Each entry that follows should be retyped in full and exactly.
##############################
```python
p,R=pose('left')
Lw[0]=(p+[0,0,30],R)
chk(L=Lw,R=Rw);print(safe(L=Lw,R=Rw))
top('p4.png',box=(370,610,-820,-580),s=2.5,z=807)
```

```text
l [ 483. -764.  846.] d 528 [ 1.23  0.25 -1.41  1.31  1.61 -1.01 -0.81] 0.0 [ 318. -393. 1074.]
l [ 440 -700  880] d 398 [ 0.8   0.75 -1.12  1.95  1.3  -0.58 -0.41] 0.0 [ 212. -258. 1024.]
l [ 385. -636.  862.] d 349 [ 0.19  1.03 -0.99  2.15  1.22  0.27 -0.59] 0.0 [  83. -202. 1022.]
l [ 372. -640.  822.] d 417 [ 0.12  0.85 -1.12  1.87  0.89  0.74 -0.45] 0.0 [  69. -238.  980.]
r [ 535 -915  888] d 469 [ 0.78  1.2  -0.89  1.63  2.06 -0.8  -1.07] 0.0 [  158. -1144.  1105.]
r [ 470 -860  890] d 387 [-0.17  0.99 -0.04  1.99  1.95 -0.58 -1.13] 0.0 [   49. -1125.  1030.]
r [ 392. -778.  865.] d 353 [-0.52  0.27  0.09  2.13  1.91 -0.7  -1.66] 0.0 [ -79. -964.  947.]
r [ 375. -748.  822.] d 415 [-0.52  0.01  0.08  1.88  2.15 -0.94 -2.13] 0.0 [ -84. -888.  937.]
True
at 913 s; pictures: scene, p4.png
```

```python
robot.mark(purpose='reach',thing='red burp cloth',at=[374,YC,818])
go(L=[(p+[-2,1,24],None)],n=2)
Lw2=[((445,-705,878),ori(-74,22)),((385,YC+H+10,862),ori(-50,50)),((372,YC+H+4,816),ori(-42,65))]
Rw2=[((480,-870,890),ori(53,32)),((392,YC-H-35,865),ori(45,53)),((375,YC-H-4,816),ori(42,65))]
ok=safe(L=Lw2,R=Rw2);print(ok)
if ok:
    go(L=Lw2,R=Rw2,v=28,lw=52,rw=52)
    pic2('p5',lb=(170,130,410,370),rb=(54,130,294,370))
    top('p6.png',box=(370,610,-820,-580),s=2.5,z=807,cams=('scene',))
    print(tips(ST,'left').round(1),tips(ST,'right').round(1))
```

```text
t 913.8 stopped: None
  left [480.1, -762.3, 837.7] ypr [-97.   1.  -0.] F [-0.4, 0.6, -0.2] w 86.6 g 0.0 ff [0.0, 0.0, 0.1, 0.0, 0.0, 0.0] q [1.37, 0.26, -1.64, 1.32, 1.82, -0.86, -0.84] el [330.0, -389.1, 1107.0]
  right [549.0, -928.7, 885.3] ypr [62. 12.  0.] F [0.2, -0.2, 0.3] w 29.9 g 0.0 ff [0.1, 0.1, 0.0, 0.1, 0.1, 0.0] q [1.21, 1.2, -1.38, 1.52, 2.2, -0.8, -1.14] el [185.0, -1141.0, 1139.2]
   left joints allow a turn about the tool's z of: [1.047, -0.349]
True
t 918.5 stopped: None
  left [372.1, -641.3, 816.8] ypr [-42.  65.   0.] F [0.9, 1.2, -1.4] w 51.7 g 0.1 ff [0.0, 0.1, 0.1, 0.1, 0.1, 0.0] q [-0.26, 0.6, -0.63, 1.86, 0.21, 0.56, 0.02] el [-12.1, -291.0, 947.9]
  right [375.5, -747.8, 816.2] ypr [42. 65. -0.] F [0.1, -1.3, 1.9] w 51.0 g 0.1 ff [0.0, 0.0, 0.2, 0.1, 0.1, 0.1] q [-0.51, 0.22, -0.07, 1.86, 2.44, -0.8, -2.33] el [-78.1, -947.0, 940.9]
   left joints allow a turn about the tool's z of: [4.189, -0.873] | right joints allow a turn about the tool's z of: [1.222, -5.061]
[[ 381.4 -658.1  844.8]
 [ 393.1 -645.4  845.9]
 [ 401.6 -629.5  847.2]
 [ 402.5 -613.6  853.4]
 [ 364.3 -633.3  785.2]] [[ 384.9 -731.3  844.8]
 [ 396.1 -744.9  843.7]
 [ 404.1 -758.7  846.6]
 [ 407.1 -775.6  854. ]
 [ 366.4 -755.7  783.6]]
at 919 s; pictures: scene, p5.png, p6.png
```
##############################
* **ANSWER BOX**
```python
p,R=pose('left')
Lw[0]=(p+[0,0,30],R)
chk(L=Lw,R=Rw);print(safe(L=Lw,R=Rw))
top('p4.png',box=(370,610,-820,-580),s=2.5,z=807)
```

```text
l [ 483. -764.  846.] d 528 [ 1.23  0.25 -1.41  1.31  1.61 -1.01 -0.81] 0.0 [ 318. -393. 1074.]
l [ 440 -700  880] d 398 [ 0.8   0.75 -1.12  1.95  1.3  -0.58 -0.41] 0.0 [ 212. -258. 1024.]
l [ 385. -636.  862.] d 349 [ 0.19  1.03 -0.99  2.15  1.22  0.27 -0.59] 0.0 [  83. -202. 1022.]
l [ 372. -640.  822.] d 417 [ 0.12  0.85 -1.12  1.87  0.89  0.74 -0.45] 0.0 [  69. -238.  980.]
r [ 535 -915  888] d 469 [ 0.78  1.2  -0.89  1.63  2.06 -0.8  -1.07] 0.0 [  158. -1144.  1105.]
r [ 470 -860  890] d 387 [-0.17  0.99 -0.04  1.99  1.95 -0.58 -1.13] 0.0 [   49. -1125.  1030.]
r [ 392. -778.  865.] d 353 [-0.52  0.27  0.09  2.13  1.91 -0.7  -1.66] 0.0 [ -79. -964.  947.]
r [ 375. -748.  822.] d 415 [-0.52  0.01  0.08  1.88  2.15 -0.94 -2.13] 0.0 [ -84. -888.  937.]
True
at 913 s; pictures: scene, p4.png
```

```python
robot.mark(purpose='reach',thing='red burp cloth',at=[374,YC,818])
go(L=[(p+[-2,1,24],None)],n=2)
Lw2=[((445,-705,878),ori(-74,22)),((385,YC+H+10,862),ori(-50,50)),((372,YC+H+4,816),ori(-42,65))]
Rw2=[((480,-870,890),ori(53,32)),((392,YC-H-35,865),ori(45,53)),((375,YC-H-4,816),ori(42,65))]
ok=safe(L=Lw2,R=Rw2);print(ok)
if ok:
    go(L=Lw2,R=Rw2,v=28,lw=52,rw=52)
    pic2('p5',lb=(170,130,410,370),rb=(54,130,294,370))
    top('p6.png',box=(370,610,-820,-580),s=2.5,z=807,cams=('scene',))
    print(tips(ST,'left').round(1),tips(ST,'right').round(1))
```

```text
t 913.8 stopped: None
  left [480.1, -762.3, 837.7] ypr [-97.   1.  -0.] F [-0.4, 0.6, -0.2] w 86.6 g 0.0 ff [0.0, 0.0, 0.1, 0.0, 0.0, 0.0] q [1.37, 0.26, -1.64, 1.32, 1.82, -0.86, -0.84] el [330.0, -389.1, 1107.0]
  right [549.0, -928.7, 885.3] ypr [62. 12.  0.] F [0.2, -0.2, 0.3] w 29.9 g 0.0 ff [0.1, 0.1, 0.0, 0.1, 0.1, 0.0] q [1.21, 1.2, -1.38, 1.52, 2.2, -0.8, -1.14] el [185.0, -1141.0, 1139.2]
   left joints allow a turn about the tool's z of: [1.047, -0.349]
True
t 918.5 stopped: None
  left [372.1, -641.3, 816.8] ypr [-42.  65.   0.] F [0.9, 1.2, -1.4] w 51.7 g 0.1 ff [0.0, 0.1, 0.1, 0.1, 0.1, 0.0] q [-0.26, 0.6, -0.63, 1.86, 0.21, 0.56, 0.02] el [-12.1, -291.0, 947.9]
  right [375.5, -747.8, 816.2] ypr [42. 65. -0.] F [0.1, -1.3, 1.9] w 51.0 g 0.1 ff [0.0, 0.0, 0.2, 0.1, 0.1, 0.1] q [-0.51, 0.22, -0.07, 1.86, 2.44, -0.8, -2.33] el [-78.1, -947.0, 940.9]
   left joints allow a turn about the tool's z of: [4.189, -0.873] | right joints allow a turn about the tool's z of: [1.222, -5.061]
[[ 381.4 -658.1  844.8]
 [ 393.1 -645.4  845.9]
 [ 401.6 -629.5  847.2]
 [ 402.5 -613.6  853.4]
 [ 364.3 -633.3  785.2]] [[ 384.9 -731.3  844.8]
 [ 396.1 -744.9  843.7]
 [ 404.1 -758.7  846.6]
 [ 407.1 -775.6  854. ]
 [ 366.4 -755.7  783.6]]
at 919 s; pictures: scene, p5.png, p6.png
```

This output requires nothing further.